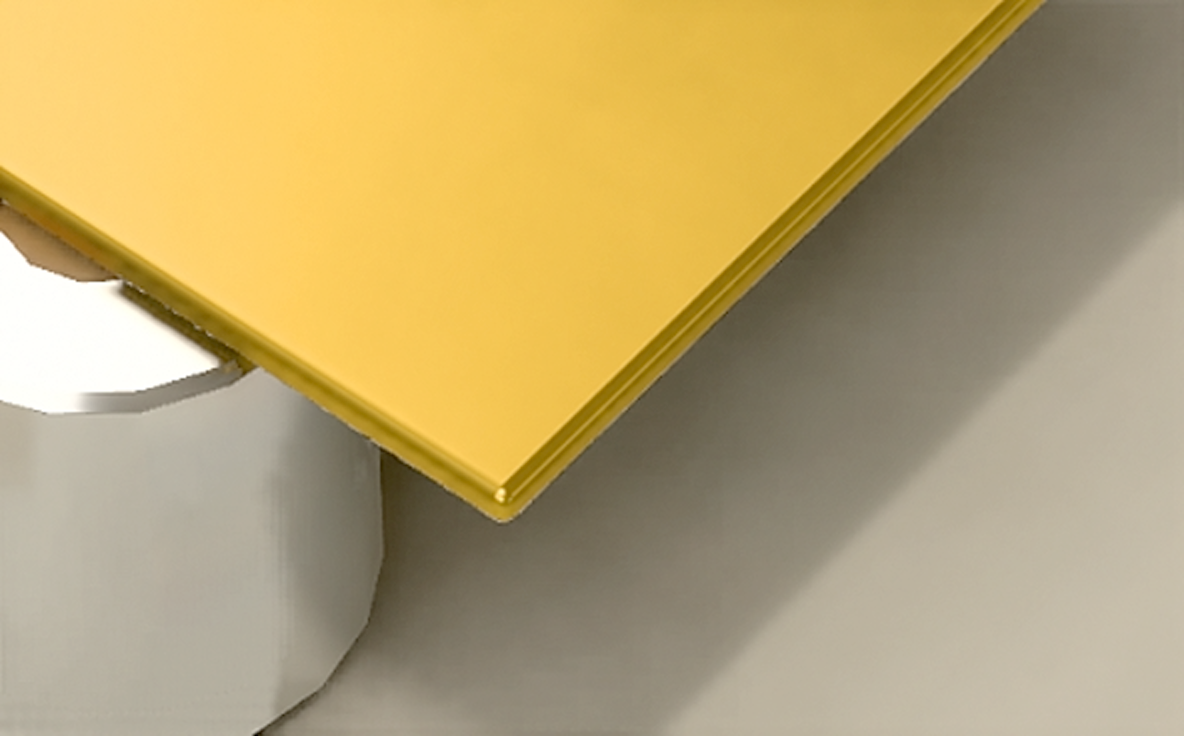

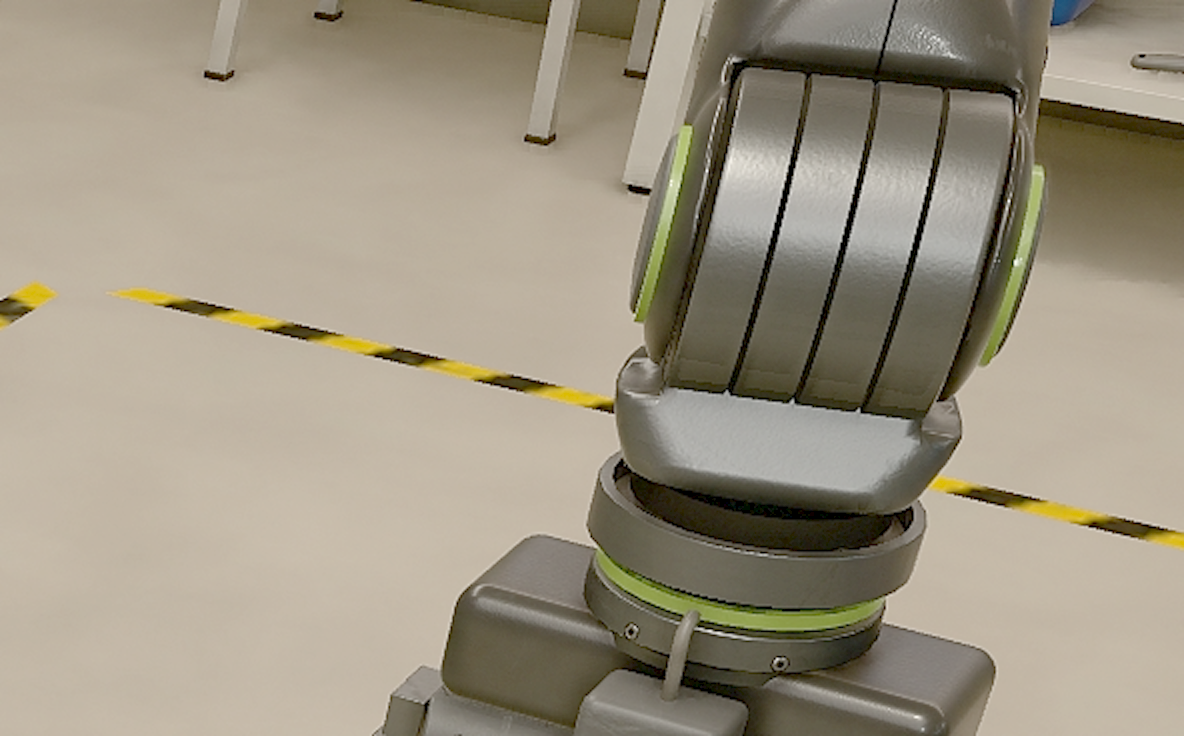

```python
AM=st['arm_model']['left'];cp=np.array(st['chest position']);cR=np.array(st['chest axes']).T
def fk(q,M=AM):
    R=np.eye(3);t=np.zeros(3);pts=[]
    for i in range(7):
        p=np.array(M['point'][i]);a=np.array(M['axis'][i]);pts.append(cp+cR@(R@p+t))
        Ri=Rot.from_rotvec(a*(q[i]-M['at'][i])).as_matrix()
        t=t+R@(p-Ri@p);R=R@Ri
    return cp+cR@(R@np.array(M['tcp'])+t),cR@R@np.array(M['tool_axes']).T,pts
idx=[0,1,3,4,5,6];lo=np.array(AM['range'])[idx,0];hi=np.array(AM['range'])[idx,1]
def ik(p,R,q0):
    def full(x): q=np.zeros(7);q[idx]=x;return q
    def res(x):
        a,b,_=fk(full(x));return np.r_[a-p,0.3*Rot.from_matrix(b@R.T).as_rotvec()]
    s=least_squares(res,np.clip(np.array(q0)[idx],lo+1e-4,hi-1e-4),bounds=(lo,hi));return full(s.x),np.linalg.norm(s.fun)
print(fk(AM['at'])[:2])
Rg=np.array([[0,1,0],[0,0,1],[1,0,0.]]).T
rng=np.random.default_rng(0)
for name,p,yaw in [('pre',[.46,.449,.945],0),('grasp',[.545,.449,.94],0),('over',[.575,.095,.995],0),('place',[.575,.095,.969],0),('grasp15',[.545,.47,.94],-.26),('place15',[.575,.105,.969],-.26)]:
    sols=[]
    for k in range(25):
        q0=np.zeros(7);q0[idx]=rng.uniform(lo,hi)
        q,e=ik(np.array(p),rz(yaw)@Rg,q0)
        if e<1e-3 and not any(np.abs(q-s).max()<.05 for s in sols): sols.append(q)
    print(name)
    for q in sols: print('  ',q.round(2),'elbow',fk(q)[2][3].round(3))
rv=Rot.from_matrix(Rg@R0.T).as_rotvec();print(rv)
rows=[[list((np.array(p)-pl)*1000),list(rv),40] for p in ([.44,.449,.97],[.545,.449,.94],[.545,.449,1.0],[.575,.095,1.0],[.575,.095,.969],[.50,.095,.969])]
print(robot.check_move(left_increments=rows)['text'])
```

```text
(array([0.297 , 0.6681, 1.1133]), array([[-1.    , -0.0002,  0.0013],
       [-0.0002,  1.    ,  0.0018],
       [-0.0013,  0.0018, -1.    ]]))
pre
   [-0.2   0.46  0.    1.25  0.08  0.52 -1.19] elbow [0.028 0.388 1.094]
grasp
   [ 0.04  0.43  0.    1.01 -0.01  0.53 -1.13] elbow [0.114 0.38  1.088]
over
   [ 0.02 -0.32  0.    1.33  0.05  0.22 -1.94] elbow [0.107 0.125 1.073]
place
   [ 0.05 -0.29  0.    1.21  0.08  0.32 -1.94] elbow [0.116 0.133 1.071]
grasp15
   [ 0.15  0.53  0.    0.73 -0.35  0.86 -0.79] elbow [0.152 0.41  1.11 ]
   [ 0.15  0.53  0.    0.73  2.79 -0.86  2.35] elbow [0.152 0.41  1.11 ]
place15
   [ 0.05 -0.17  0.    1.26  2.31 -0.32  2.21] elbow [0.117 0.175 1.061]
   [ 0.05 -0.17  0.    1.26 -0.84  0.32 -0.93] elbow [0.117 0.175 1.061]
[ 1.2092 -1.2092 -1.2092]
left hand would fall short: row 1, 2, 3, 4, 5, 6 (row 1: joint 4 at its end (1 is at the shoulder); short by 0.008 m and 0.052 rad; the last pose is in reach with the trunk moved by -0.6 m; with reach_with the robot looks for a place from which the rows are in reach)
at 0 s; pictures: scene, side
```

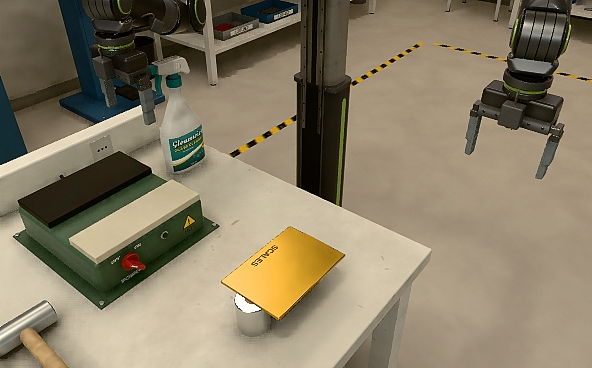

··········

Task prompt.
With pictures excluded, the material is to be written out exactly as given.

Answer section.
```python
AM=st['arm_model']['left'];cp=np.array(st['chest position']);cR=np.array(st['chest axes']).T
def fk(q,M=AM):
    R=np.eye(3);t=np.zeros(3);pts=[]
    for i in range(7):
        p=np.array(M['point'][i]);a=np.array(M['axis'][i]);pts.append(cp+cR@(R@p+t))
        Ri=Rot.from_rotvec(a*(q[i]-M['at'][i])).as_matrix()
        t=t+R@(p-Ri@p);R=R@Ri
    return cp+cR@(R@np.array(M['tcp'])+t),cR@R@np.array(M['tool_axes']).T,pts
idx=[0,1,3,4,5,6];lo=np.array(AM['range'])[idx,0];hi=np.array(AM['range'])[idx,1]
def ik(p,R,q0):
    def full(x): q=np.zeros(7);q[idx]=x;return q
    def res(x):
        a,b,_=fk(full(x));return np.r_[a-p,0.3*Rot.from_matrix(b@R.T).as_rotvec()]
    s=least_squares(res,np.clip(np.array(q0)[idx],lo+1e-4,hi-1e-4),bounds=(lo,hi));return full(s.x),np.linalg.norm(s.fun)
print(fk(AM['at'])[:2])
Rg=np.array([[0,1,0],[0,0,1],[1,0,0.]]).T
rng=np.random.default_rng(0)
for name,p,yaw in [('pre',[.46,.449,.945],0),('grasp',[.545,.449,.94],0),('over',[.575,.095,.995],0),('place',[.575,.095,.969],0),('grasp15',[.545,.47,.94],-.26),('place15',[.575,.105,.969],-.26)]:
    sols=[]
    for k in range(25):
        q0=np.zeros(7);q0[idx]=rng.uniform(lo,hi)
        q,e=ik(np.array(p),rz(yaw)@Rg,q0)
        if e<1e-3 and not any(np.abs(q-s).max()<.05 for s in sols): sols.append(q)
    print(name)
    for q in sols: print('  ',q.round(2),'elbow',fk(q)[2][3].round(3))
rv=Rot.from_matrix(Rg@R0.T).as_rotvec();print(rv)
rows=[[list((np.array(p)-pl)*1000),list(rv),40] for p in ([.44,.449,.97],[.545,.449,.94],[.545,.449,1.0],[.575,.095,1.0],[.575,.095,.969],[.50,.095,.969])]
print(robot.check_move(left_increments=rows)['text'])
```

```text
(array([0.297 , 0.6681, 1.1133]), array([[-1.    , -0.0002,  0.0013],
       [-0.0002,  1.    ,  0.0018],
       [-0.0013,  0.0018, -1.    ]]))
pre
   [-0.2   0.46  0.    1.25  0.08  0.52 -1.19] elbow [0.028 0.388 1.094]
grasp
   [ 0.04  0.43  0.    1.01 -0.01  0.53 -1.13] elbow [0.114 0.38  1.088]
over
   [ 0.02 -0.32  0.    1.33  0.05  0.22 -1.94] elbow [0.107 0.125 1.073]
place
   [ 0.05 -0.29  0.    1.21  0.08  0.32 -1.94] elbow [0.116 0.133 1.071]
grasp15
   [ 0.15  0.53  0.    0.73 -0.35  0.86 -0.79] elbow [0.152 0.41  1.11 ]
   [ 0.15  0.53  0.    0.73  2.79 -0.86  2.35] elbow [0.152 0.41  1.11 ]
place15
   [ 0.05 -0.17  0.    1.26  2.31 -0.32  2.21] elbow [0.117 0.175 1.061]
   [ 0.05 -0.17  0.    1.26 -0.84  0.32 -0.93] elbow [0.117 0.175 1.061]
[ 1.2092 -1.2092 -1.2092]
left hand would fall short: row 1, 2, 3, 4, 5, 6 (row 1: joint 4 at its end (1 is at the shoulder); short by 0.008 m and 0.052 rad; the last pose is in reach with the trunk moved by -0.6 m; with reach_with the robot looks for a place from which the rows are in reach)
at 0 s; pictures: scene, side
```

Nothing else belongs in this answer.